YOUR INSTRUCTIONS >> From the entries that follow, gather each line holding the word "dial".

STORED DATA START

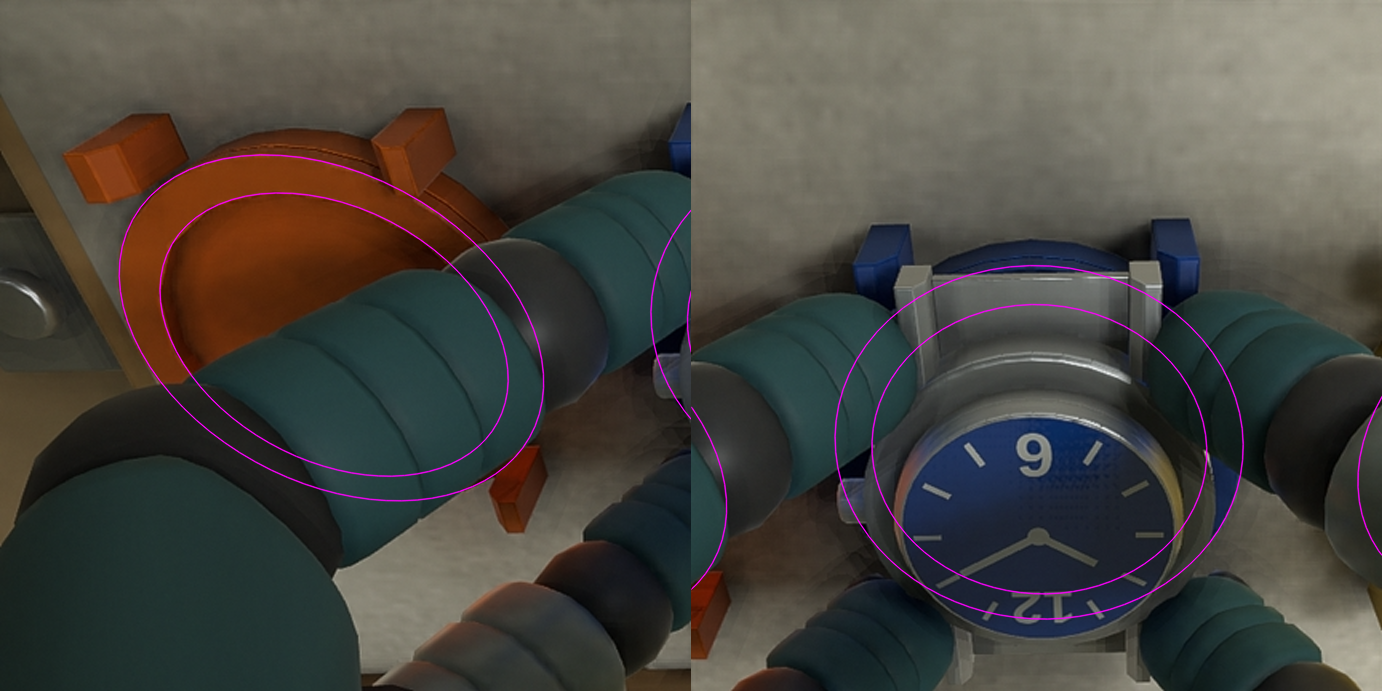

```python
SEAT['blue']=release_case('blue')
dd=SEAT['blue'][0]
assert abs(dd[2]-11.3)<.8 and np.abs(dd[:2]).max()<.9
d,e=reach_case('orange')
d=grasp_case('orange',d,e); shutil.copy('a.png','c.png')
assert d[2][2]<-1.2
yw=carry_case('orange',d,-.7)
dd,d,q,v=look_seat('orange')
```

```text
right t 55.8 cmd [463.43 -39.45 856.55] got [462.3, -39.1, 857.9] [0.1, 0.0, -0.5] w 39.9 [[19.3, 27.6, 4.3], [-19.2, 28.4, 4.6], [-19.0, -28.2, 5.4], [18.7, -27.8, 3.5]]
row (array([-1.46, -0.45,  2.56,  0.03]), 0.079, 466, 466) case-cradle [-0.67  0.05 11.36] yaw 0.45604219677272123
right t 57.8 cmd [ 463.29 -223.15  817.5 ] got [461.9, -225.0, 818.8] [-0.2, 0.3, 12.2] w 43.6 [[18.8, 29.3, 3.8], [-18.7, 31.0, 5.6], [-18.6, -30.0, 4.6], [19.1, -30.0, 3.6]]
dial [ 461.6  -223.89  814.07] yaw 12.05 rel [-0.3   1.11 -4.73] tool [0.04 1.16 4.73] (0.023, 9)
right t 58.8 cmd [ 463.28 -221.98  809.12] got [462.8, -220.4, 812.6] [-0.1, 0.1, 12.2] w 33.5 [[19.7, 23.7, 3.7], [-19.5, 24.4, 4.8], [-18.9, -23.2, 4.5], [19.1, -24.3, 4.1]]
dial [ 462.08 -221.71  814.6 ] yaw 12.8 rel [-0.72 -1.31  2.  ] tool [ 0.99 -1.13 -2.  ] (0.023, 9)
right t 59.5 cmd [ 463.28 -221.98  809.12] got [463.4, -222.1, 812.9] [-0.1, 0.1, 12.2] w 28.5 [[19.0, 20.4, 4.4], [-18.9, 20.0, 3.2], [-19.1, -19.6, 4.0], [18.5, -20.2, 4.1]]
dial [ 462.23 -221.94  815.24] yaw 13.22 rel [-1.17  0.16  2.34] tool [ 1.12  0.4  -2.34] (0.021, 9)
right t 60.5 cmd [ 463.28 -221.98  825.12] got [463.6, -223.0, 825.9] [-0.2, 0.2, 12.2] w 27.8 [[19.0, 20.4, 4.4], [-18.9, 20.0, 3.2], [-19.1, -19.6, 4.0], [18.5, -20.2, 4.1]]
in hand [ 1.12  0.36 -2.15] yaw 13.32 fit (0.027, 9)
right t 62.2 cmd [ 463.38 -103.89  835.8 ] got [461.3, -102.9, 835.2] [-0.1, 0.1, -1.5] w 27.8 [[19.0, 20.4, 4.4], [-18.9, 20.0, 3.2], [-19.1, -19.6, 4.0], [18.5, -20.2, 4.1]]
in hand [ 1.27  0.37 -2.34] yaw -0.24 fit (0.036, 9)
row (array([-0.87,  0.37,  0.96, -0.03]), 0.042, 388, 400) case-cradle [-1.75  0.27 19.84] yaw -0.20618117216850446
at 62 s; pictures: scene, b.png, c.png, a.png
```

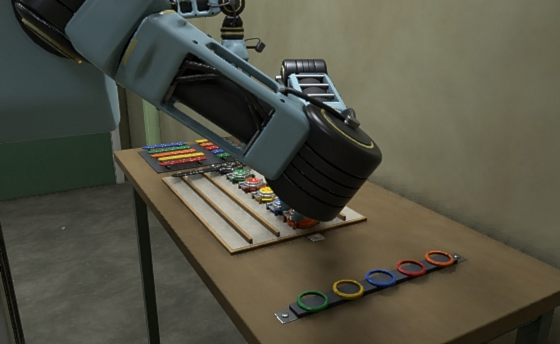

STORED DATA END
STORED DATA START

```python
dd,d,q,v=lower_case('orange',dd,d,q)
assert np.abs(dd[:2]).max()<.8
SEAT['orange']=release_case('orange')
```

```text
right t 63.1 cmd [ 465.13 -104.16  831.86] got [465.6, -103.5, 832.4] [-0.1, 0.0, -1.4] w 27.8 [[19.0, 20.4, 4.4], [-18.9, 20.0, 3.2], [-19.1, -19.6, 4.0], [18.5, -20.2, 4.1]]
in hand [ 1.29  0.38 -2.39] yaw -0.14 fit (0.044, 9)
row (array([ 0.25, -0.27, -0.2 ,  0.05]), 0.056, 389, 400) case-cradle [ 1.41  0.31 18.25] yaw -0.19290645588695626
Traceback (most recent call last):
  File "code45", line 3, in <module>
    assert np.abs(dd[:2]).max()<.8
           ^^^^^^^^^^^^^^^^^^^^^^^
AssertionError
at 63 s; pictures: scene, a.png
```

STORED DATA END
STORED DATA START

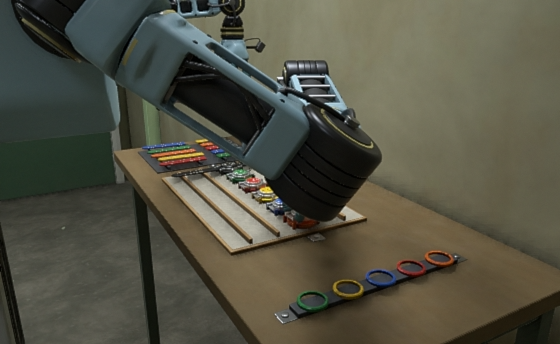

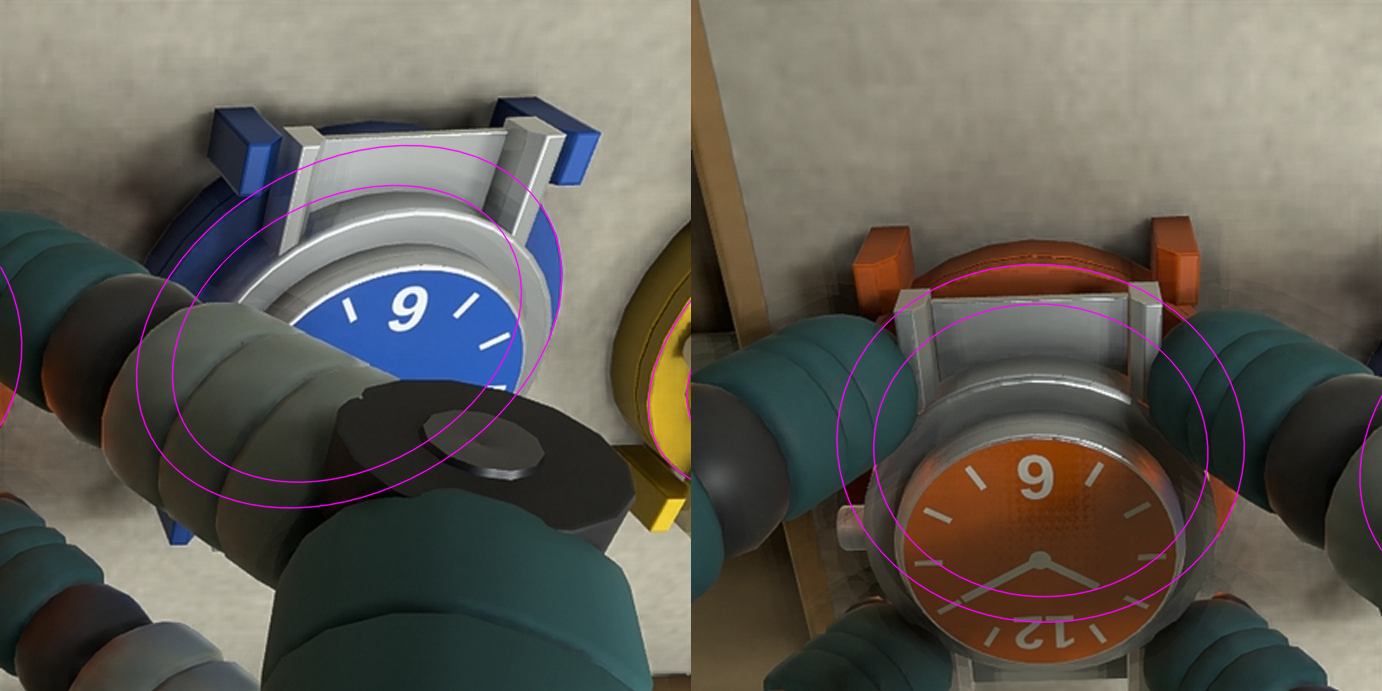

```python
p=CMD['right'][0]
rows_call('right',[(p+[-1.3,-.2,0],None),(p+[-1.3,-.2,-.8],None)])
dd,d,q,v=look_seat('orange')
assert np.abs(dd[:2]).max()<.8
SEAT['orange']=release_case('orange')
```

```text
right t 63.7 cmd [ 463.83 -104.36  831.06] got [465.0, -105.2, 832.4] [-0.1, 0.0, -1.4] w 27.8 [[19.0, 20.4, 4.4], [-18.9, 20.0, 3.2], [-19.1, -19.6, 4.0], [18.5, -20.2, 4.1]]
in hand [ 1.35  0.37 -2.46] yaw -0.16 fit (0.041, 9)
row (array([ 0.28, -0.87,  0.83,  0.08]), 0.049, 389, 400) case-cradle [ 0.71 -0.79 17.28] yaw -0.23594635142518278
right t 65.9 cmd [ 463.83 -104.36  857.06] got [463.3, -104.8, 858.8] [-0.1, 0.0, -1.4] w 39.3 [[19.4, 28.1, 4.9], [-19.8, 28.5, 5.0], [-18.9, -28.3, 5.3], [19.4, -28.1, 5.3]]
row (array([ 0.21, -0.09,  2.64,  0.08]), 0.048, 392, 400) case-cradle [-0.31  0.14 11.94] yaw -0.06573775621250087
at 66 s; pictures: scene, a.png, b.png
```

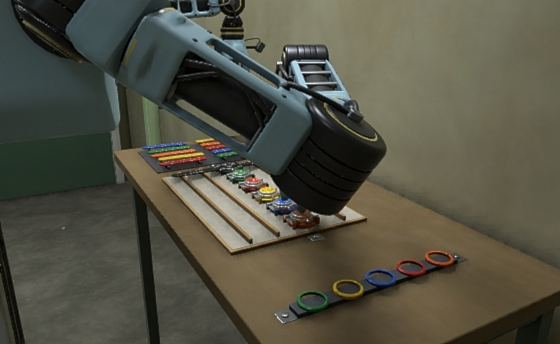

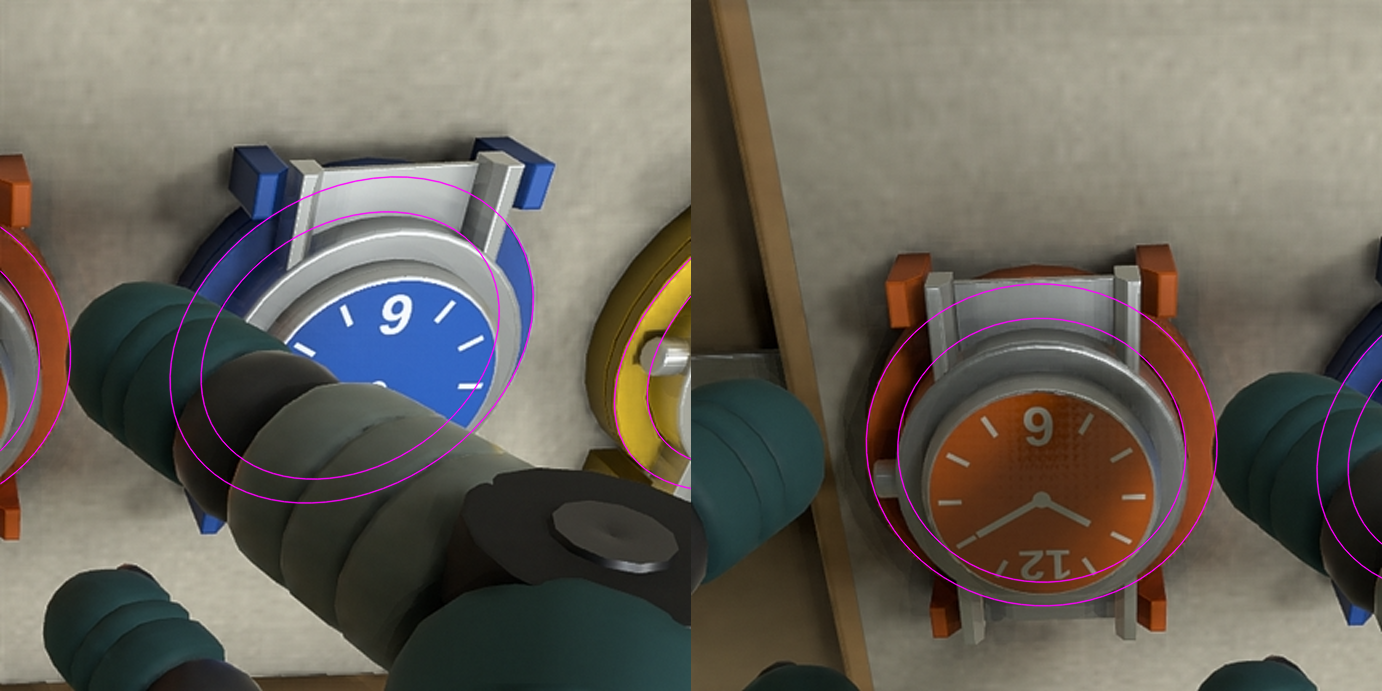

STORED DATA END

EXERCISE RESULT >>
dial [ 461.6  -223.89  814.07] yaw 12.05 rel [-0.3   1.11 -4.73] tool [0.04 1.16 4.73] (0.023, 9)
dial [ 462.08 -221.71  814.6 ] yaw 12.8 rel [-0.72 -1.31  2.  ] tool [ 0.99 -1.13 -2.  ] (0.023, 9)
dial [ 462.23 -221.94  815.24] yaw 13.22 rel [-1.17  0.16  2.34] tool [ 1.12  0.4  -2.34] (0.021, 9)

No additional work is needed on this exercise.